CZ108395A3 - Tough thermoplastic material based on polyolefins - Google Patents

Abstract

The invention concerns a resilient thermoplastic material based on polyolephins consisting of 75 to 99% polyolephin compounds composed of polyethylene and polypropylene in a mass ratio of polyethylene to polypropylene of at least 1/1 and at most 100/1 and 1 to 25% modifying compounds composed of liquid polybutadiene with medium molar mass of 500 to 10,000 g/moles and organic peroxide.

Description

Technical field

The invention relates to a tough, thermoplastic polyolefin-based material.

State of the art

A disadvantage of some polyolefins is their relatively low toughness, which limits the scope of their applications. This is even more pronounced for mixtures of these polymers whose mechanical properties are so low that they are not of practical use. In this case there is another negative factor - mutual immiscibility resulting from the laws of thermodynamics of polymer mixtures. On the other hand, a suitably compatible blend of these polymers may exhibit high toughness while maintaining a balanced complex of other utility properties. Compatibility means a process leading to an increase in the interfacial adhesion of immiscible polymer components and thus to an improvement of the mechanical characteristics of the material, in particular the toughness. In connection with the increasing requirements for plastic waste recycling, this issue has recently been the subject of intensive research. Existing compatibilization processes use either an additive process based on the incorporation of suitable ethylene-propylene copolymers (eg according to DE 28 49 114, US 4,319,005 or US 4,567,847) or a reactive process in which free radicals (chemically or by radiation) initiating crosslinking or grafting reactions of macromolecules, as reported, for example, by Yu et al. (J. Appl. Pol. Sci., Vol. 52, 99-105; 1994).

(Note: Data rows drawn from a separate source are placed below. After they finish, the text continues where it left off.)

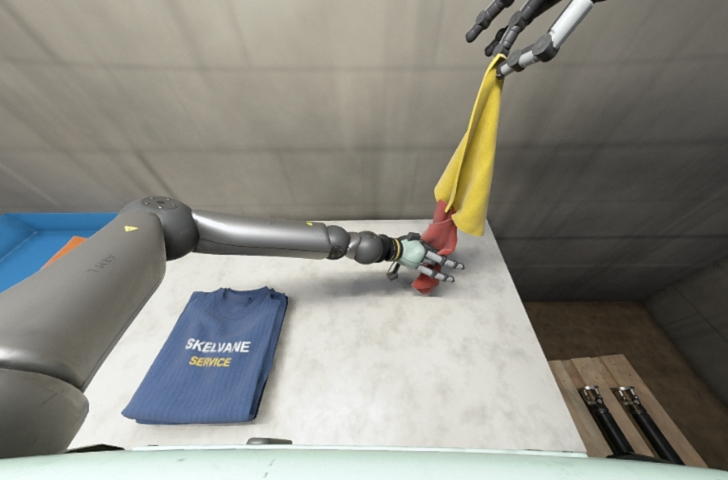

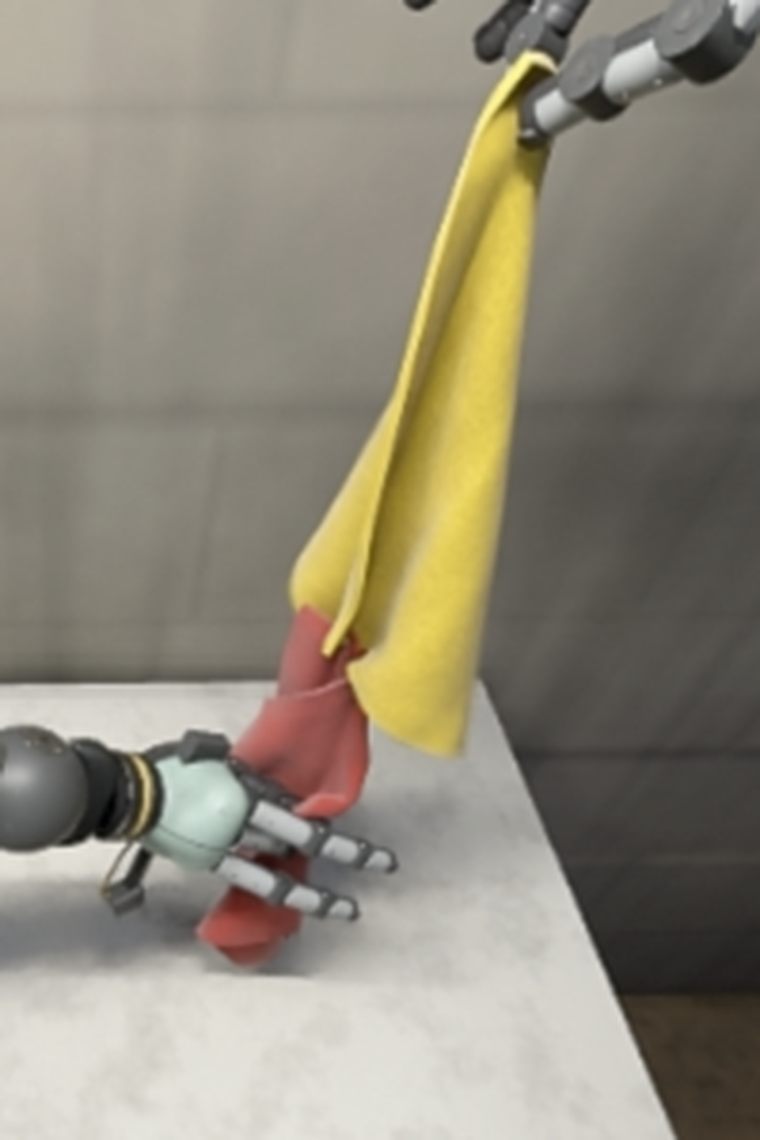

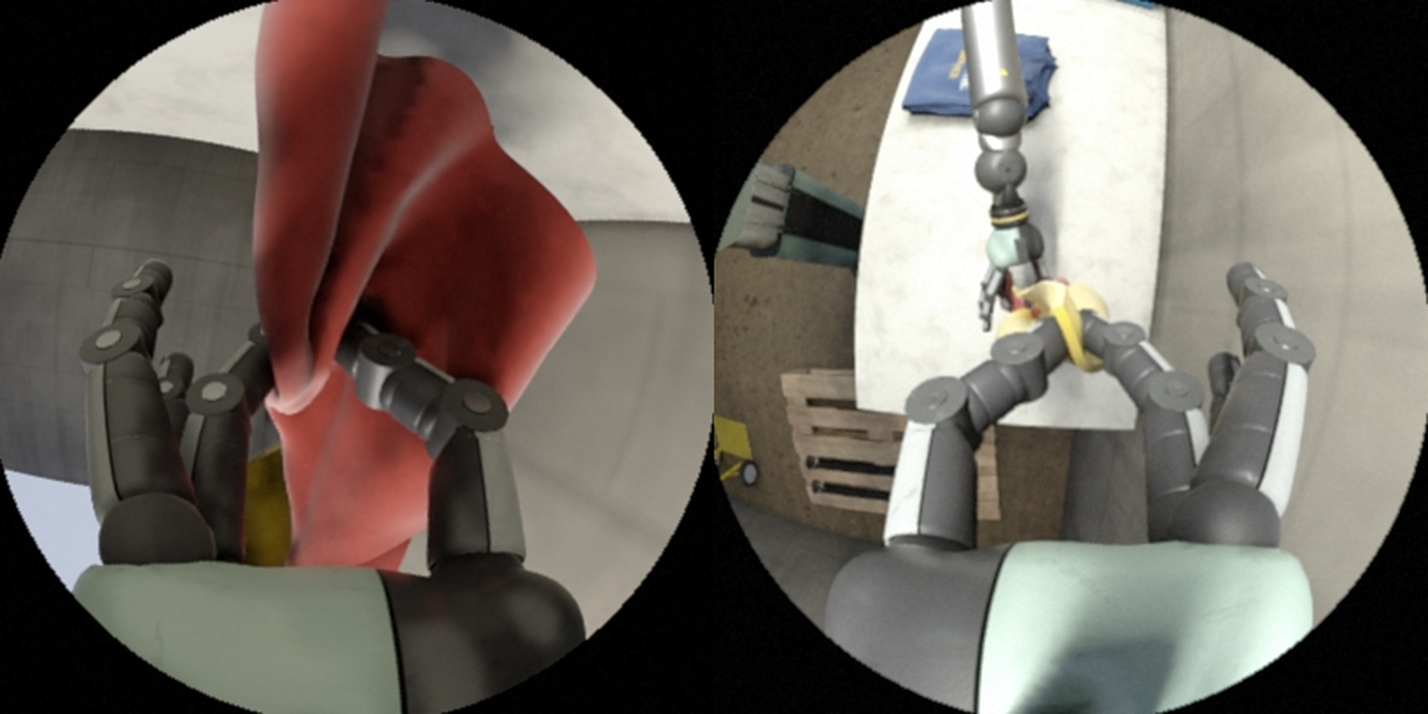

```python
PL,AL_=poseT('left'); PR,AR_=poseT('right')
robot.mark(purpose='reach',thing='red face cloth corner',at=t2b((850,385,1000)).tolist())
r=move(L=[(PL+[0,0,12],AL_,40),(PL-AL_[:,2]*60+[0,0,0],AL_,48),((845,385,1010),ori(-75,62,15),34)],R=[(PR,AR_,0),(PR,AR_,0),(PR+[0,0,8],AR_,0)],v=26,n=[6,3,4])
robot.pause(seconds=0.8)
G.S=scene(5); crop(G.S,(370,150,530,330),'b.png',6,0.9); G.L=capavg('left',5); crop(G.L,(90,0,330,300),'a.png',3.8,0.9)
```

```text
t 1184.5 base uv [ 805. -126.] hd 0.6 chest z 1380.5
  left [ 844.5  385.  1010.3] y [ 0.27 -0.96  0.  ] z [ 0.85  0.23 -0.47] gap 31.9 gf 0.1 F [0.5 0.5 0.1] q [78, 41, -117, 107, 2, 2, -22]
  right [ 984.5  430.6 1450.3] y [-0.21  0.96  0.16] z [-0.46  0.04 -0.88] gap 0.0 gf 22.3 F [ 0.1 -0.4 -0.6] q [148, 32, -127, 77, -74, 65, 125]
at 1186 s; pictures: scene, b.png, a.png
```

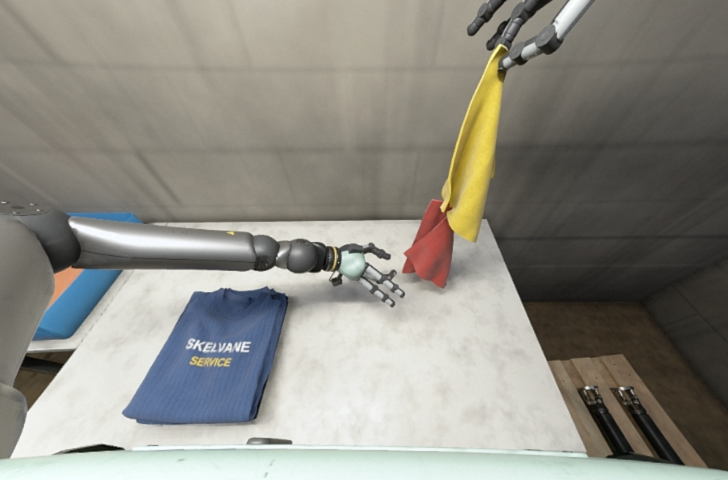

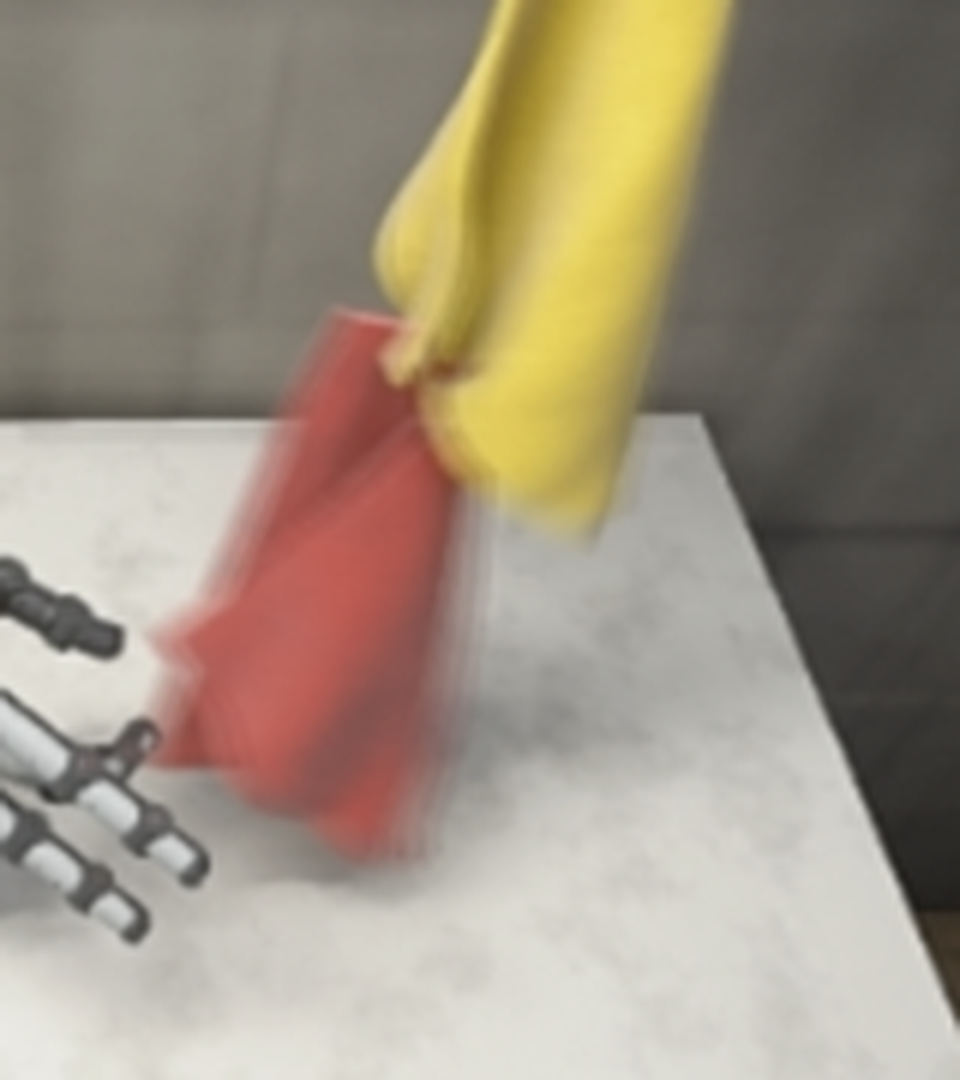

The disadvantage of existing additive processes is the rather high concentration of compatibilizers accompanied by a decrease in the stiffness of the material - which is unfavorable for many applications. The reactive process does not have a negative effect on the stiffness of the polymer blend, but it significantly deteriorates its processing properties.

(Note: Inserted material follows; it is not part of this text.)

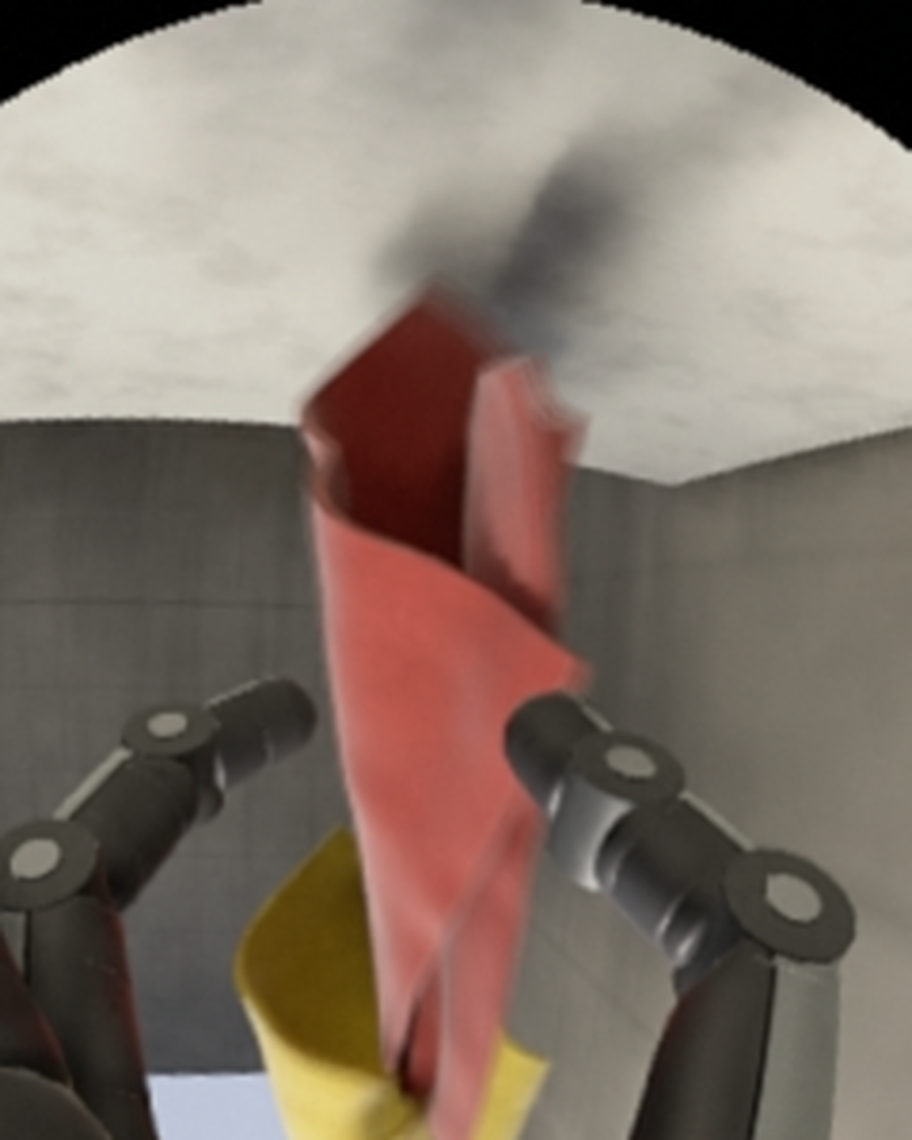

It has been found that a combined additive-reactive process based on peroxidically initiated radical reactions of low molecular weight polybutadiene with polyolefins results in a material of high toughness while maintaining sufficient stiffness, while having appropriate rheological behavior under processing conditions. The concentration of compatibilizer required to achieve the desired properties is substantially lower than the amounts of ethylene-propylene copolymers commonly used. Furthermore, it has been found that the modifying efficiency of radical reactions of low molecular weight polybutadiene with polyolefins is synergistically enhanced by the presence of an ethylene-propylene elastomeric copolymer in the mixture.

SUMMARY OF THE INVENTION

The present invention provides a tough polyolefin-based thermoplastic material consisting of 75 to 99% polyolefin component composed of polyethylene and polypropylene and 1 to 25% modification component composed of liquid polybutadiene and organic peroxide. The modification component according to the invention consists of liquid polybutadiene having an average molecular weight of 500 to 10,000 g / mol and an alkyl peroxide or acyl peroxide, or a mixture of alkyl peroxide and acyl peroxide. Further, the modifying component may comprise liquid polybutadiene having an average molecular weight of 500 to 10,000 g / mol and an ethylene-propylene elastomeric copolymer in a weight ratio of 10: 1 to 1:10 and an alkylperoxide or acylperoxide, or a mixture of alkylperoxide and acylperoxide. The content of alkyl peroxide or acyl peroxide, or a mixture of alkyl peroxide and acyl peroxide, is in the range of 0.025 to 2.5%. The polyolefinic component of the tough thermoplastic material of the present invention is preferably a low density polyethylene, or a medium density polyethylene, or a high density polyethylene, or polypropylene, and may further be a binary, ternary or quaternary blend comprising a low density polyethylene, medium density polyethylene, high density polyethylene, . The toughened thermoplastic material of the invention preferably further comprises an inorganic filler in an amount of up to 100 parts by weight per 100 parts by weight of all polymeric components of the material. The advantages of the polymeric material of the invention are illustrated in the following examples.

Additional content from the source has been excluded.